Sebelum Elara sempat berkata apa-apa, lelaki tua itu berbalik dan berjalan menyusuri jalan setapak yang tertutup salju. Langkahnya ringan, dan tak lama kemudian, bayangannya menyatu dengan putihnya dunia, menghilang.
Esok paginya, Elara kembali ke menaranya dengan pandangan yang berbeda. Ia tidak lagi takut atau ragu. Ketika orang-orang datang dengan keluhan, ia tidak lagi memaksakan lagunya. Ia mendengarkan. Ia merasakan.
Salju tidak selamanya tentang badai dan kekuatan. Ia juga tentang kelembutan yang menutupi luka, tentang kesunyian yang memberi ruang untuk introspeksi, tentang kesabaran menunggu musim semi yang suatu hari pasti akan tiba, meski di Negeri Aethel, musim semi itu hanya ada dalam metafora.
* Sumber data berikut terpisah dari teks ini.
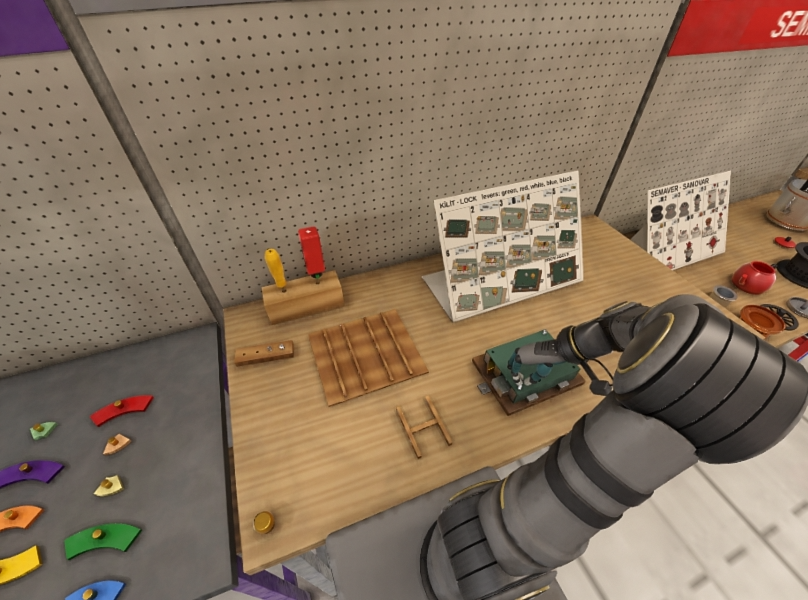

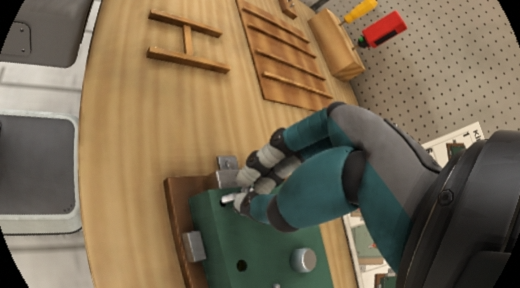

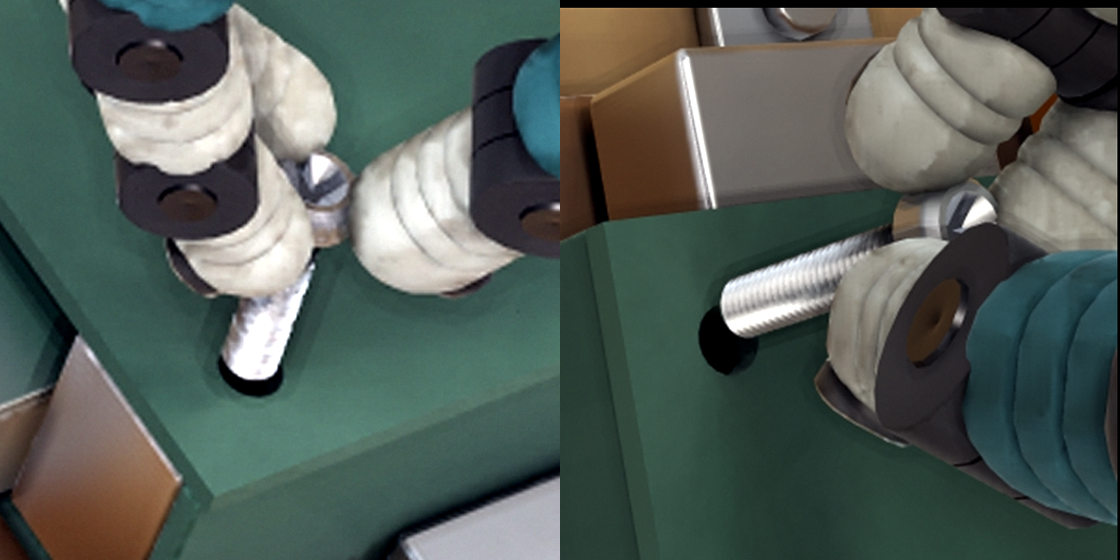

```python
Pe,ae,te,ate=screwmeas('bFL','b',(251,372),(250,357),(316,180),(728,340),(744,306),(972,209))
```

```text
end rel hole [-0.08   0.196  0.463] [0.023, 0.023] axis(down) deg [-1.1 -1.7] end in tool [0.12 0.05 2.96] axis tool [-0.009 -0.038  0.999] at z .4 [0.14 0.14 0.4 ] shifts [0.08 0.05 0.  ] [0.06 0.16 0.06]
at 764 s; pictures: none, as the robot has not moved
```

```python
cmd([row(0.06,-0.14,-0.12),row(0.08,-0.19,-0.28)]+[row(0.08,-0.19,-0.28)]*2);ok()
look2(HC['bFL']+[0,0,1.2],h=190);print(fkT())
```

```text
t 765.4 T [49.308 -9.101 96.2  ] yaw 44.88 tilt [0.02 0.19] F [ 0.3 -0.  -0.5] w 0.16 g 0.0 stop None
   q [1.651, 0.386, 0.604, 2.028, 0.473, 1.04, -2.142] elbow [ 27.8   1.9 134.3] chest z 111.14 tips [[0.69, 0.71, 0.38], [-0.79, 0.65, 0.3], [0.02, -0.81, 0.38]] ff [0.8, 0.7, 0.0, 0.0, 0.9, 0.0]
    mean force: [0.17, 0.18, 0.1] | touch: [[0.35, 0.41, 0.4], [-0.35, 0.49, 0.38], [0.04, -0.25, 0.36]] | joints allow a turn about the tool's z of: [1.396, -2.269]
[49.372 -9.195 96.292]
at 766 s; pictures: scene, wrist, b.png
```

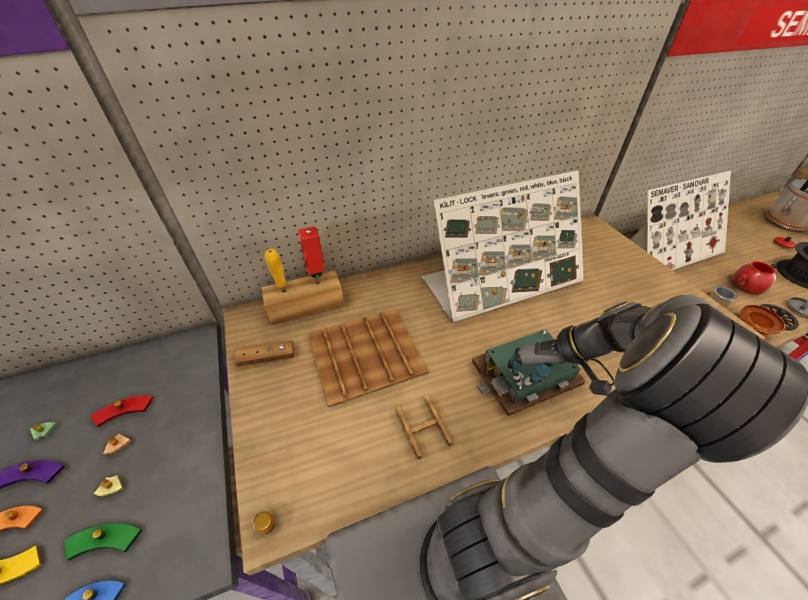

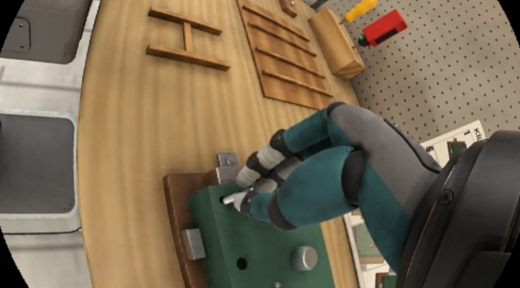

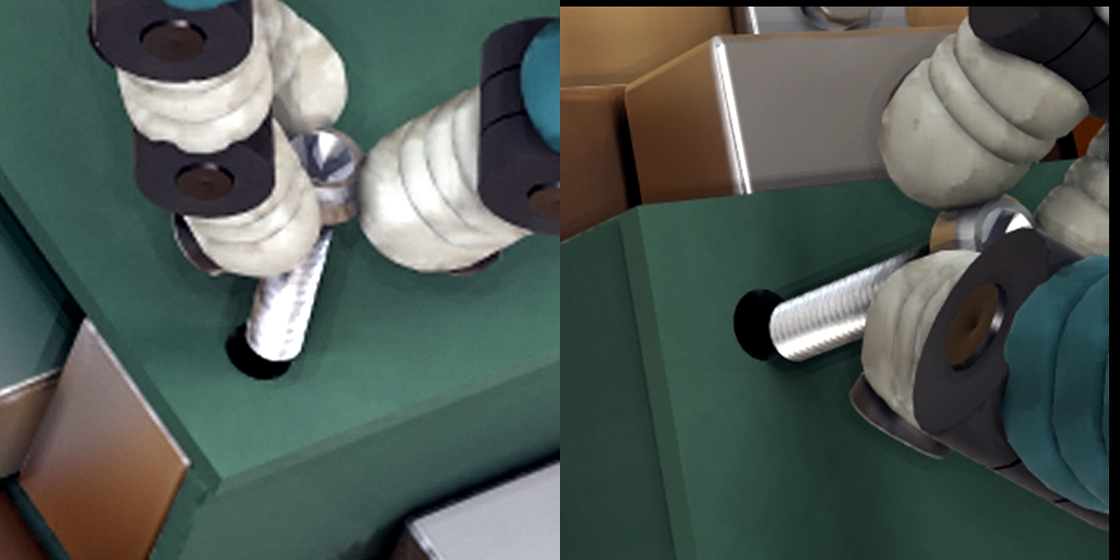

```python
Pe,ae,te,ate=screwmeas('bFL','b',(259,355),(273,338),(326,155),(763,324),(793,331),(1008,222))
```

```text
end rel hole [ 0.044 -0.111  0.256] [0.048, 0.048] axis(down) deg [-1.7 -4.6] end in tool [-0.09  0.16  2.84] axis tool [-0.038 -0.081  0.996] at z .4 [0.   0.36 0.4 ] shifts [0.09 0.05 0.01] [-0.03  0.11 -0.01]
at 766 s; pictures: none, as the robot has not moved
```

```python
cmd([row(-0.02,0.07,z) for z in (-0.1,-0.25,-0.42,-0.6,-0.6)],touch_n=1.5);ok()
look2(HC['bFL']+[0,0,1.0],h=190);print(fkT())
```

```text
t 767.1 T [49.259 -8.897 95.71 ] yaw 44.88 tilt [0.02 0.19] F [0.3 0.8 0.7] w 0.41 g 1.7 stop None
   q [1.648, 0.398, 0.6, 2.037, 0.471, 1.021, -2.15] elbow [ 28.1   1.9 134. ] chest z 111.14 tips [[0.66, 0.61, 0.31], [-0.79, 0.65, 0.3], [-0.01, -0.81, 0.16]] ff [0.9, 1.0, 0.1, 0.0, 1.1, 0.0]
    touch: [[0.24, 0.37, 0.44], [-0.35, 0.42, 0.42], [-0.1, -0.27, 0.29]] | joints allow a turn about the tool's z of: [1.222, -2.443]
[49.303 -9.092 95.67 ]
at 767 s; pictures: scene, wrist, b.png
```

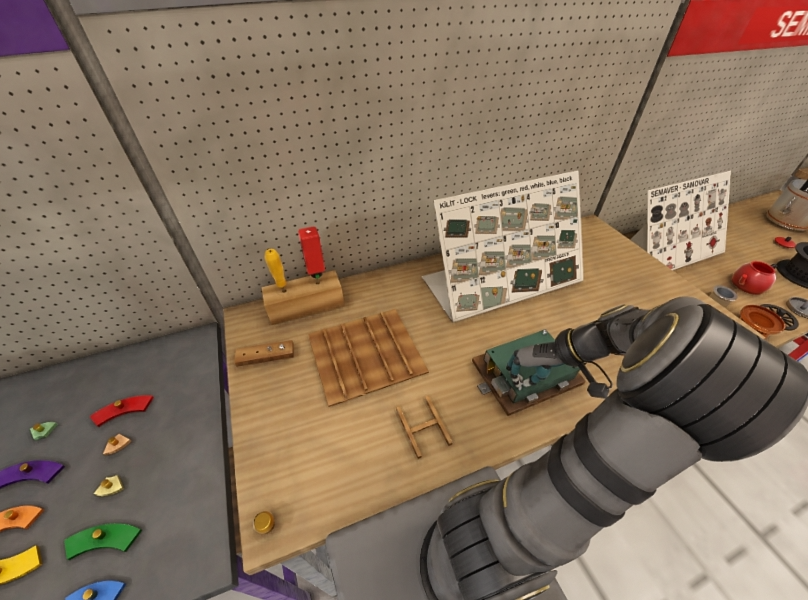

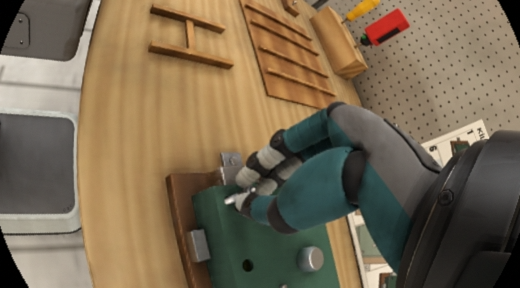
Elara kini tahu, ia bukan sekadar Penjaga Salju. Ia adalah penerjemah keheningan. Dan di negeri yang diam itu, lagunya yang baru lahir adalah lagu tentang penerimaan, sebuah melodi yang lebih dalam dan lebih abadi dari salju itu sendiri. Langkahnya mungkin sendirian, tetapi setiap jejak yang ditinggalkannya di atas salju adalah bukti bahwa ia tidak akan berhenti, menemukan makna baru dalam setiap keping dingin yang jatuh dari langit.